Part 2 continues where Part 1 left off.  We start here with Tip 14

14.  Spur strawberries by rooting plant runners.  All types of produce more fruit if runners are clipped allowing them to produce no more than three daughter plants each summer.  When runners produce dauther plants, place them - still attached to the mother plant - into a small pot filled with soil  When the daughters grow enough roots, simply clip them off the runner.  Give the new plant away or start a new strawberry bed.

15. 
Safeguard compost from contamination.  Avoid adding feces from dogs, cats, or pigs to your compost pile because it can carry harmful patogens that can transfer to vegetables grown from that compost.  But it is OK to use horse or cow manure that has been aged at least on year.

16.  Eat your flowers!  Learn which ones are safe to eat and only choose organically grown petals.  Nasturtium blooms add a peppery flaor to salads, minced snapdragon petals lend a confetti color to butter, and pea flavor tulips make a beautiful edible cup for tuna or chicken salad.  Remember to remove the pollen-laden bitter pistils and stamens inside.

17.  Help birds build nests by providing narrow grasses, fine strips of bark, thistle, burlap, or milkweed.  Stuff a mesh onion bag with pieces of yarn 8" long or shorter, hair, feathers, or small twigs and hang it in a spot protected from rain and cats.

18.  Make your own fertilizer.  Collect leaves of comfrey and stuff them into a bucket.  Compress the leaves with a brick or rock, cover the bucket and let the leaves decompose for 6 weeks.  The result will be a black liquid that looks like motor oil butis a godsend for plants because it is high in potassium and nitrogen.  Dilute with water (one part of the liqid comfrey to 15 parts water) and use the mix when watering plants, or spray it directly on leaves.

19.  Plant annual geraniums in clay pots or planters, which tend to dry out faster than other types of plant containers.  This is a good thing because annual geraniums need to throughly dry out between watering periods.  For most other annuals, use ceramic, poly resin, concrete pots with saucers to retain moisture.

20.  Design high impact containers with monochromatic color schemes.  Stock with one color per pot, adding interest by filling companion pots with plants that have a related hue by different shape or texture.  If you are unsure, group plants together in your shopping cart before buying to see how they look together; cool and warm tones of the same color sometimes don't blend.
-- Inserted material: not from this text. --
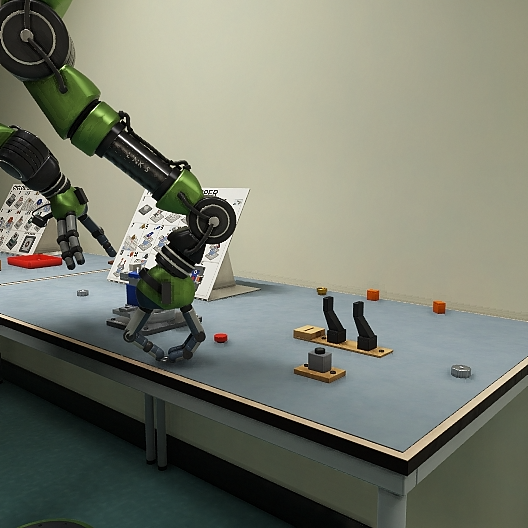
21.  Use your ingenuity wthen mixing up solutions to keep deer away.  Deer learn quickly, so switch products frequently to keep them guessing.  Try garlic spray, predator urine, and commercial deer repellents.  All will work - for a while.  Reapply often.  The best solution may be to place motion-activiated sprinklers in the garden.  Deer never get used to being hit with a sudden blast of water.
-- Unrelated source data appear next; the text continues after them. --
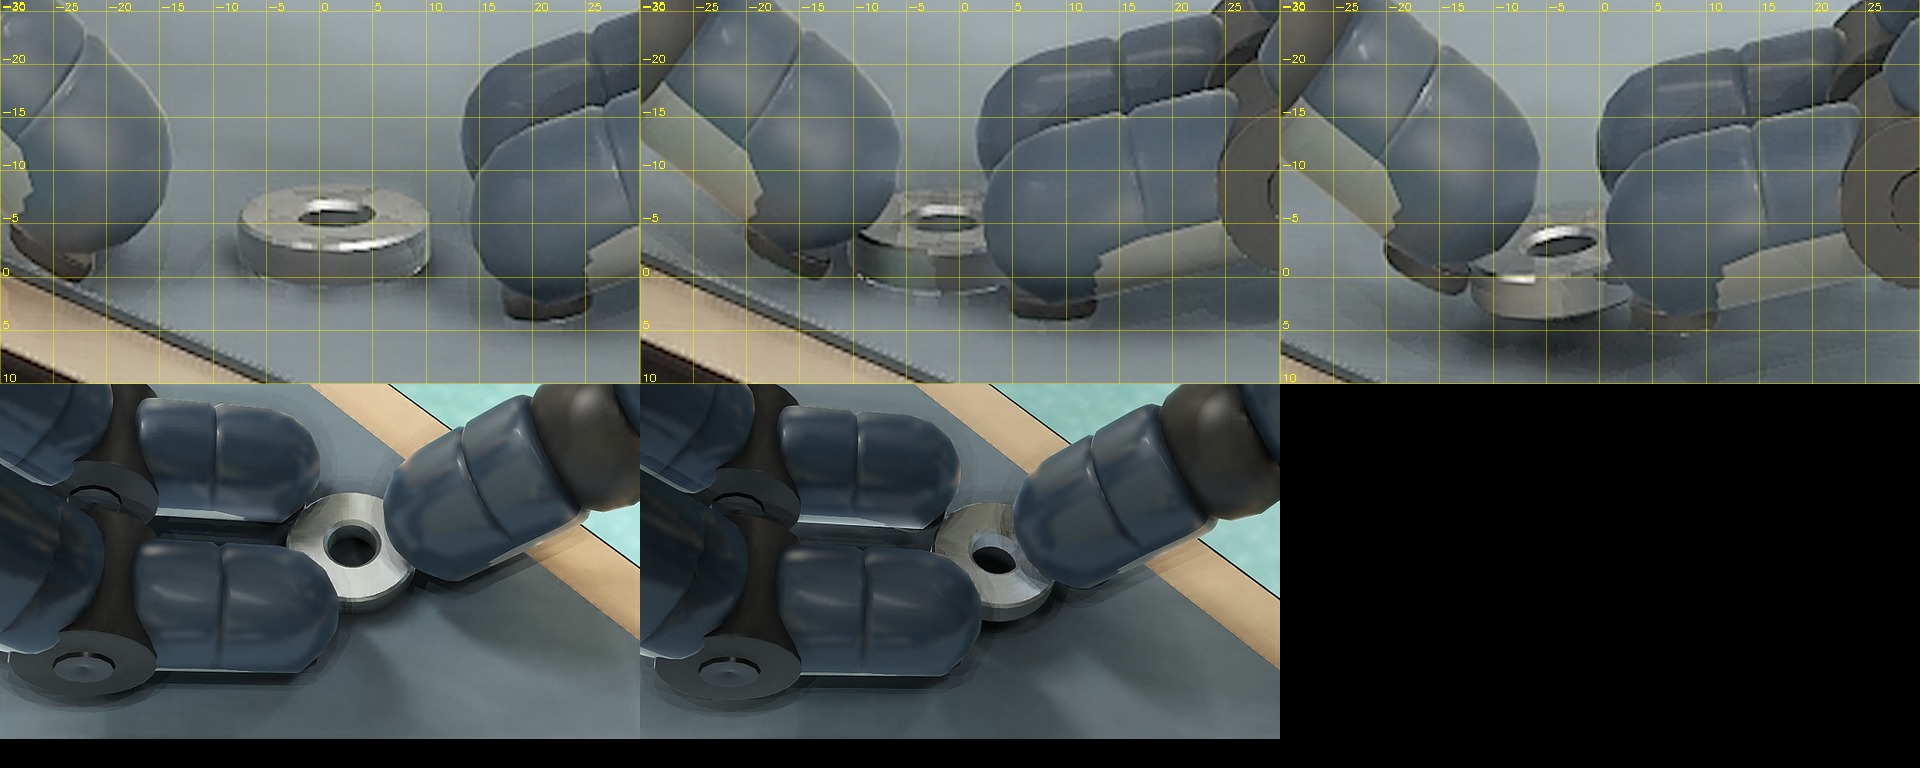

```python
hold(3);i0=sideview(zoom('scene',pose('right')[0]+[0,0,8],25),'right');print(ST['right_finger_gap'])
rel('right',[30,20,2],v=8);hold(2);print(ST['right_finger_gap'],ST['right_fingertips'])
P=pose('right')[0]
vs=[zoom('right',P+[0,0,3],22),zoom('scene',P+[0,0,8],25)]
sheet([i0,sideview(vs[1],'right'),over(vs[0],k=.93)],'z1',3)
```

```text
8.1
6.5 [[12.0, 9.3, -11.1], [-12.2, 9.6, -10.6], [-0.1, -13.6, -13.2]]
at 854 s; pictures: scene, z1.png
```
22.  Preserve fresh herbs for soups and stews.  Fill an ice cube tray with chopped herbs, top with water, and freeze.  When the cubes are solid, move them to a plastic freezer bag.  Use as needed.

23.  Till soil sparingly.  Mechanical tilling is fine for a new bed or one that is heavily compacted.  But continual grinding, year after year, will disrupt the soil structure, turining it into a powder that won't hold moisture.  Till sparingly and be sure to augment annually with leaves.

24.  Shake out the salt. Epsom salt can be an ally in the garden when scratched into the soil  The salt's magnesium and sulfer help germination and flowering while improving the uptake of phosphorus and nitrogen.

25.  Sharpen your edge by using the proper eding technique.  Make a vertical cut with a flat-edge spade along the outside line of your bed.  After making the vertical cut, move to the other side of the bed.  About 3" away from the outside edge, angle the spade to about 45 degrees and cut to the bottom of the vertical-edge side.  Shake off excess soil, then toss the remainder into a compost pile.  Mulch to the edge of the inside cut.  The edges keep the lawn at bay for about a year.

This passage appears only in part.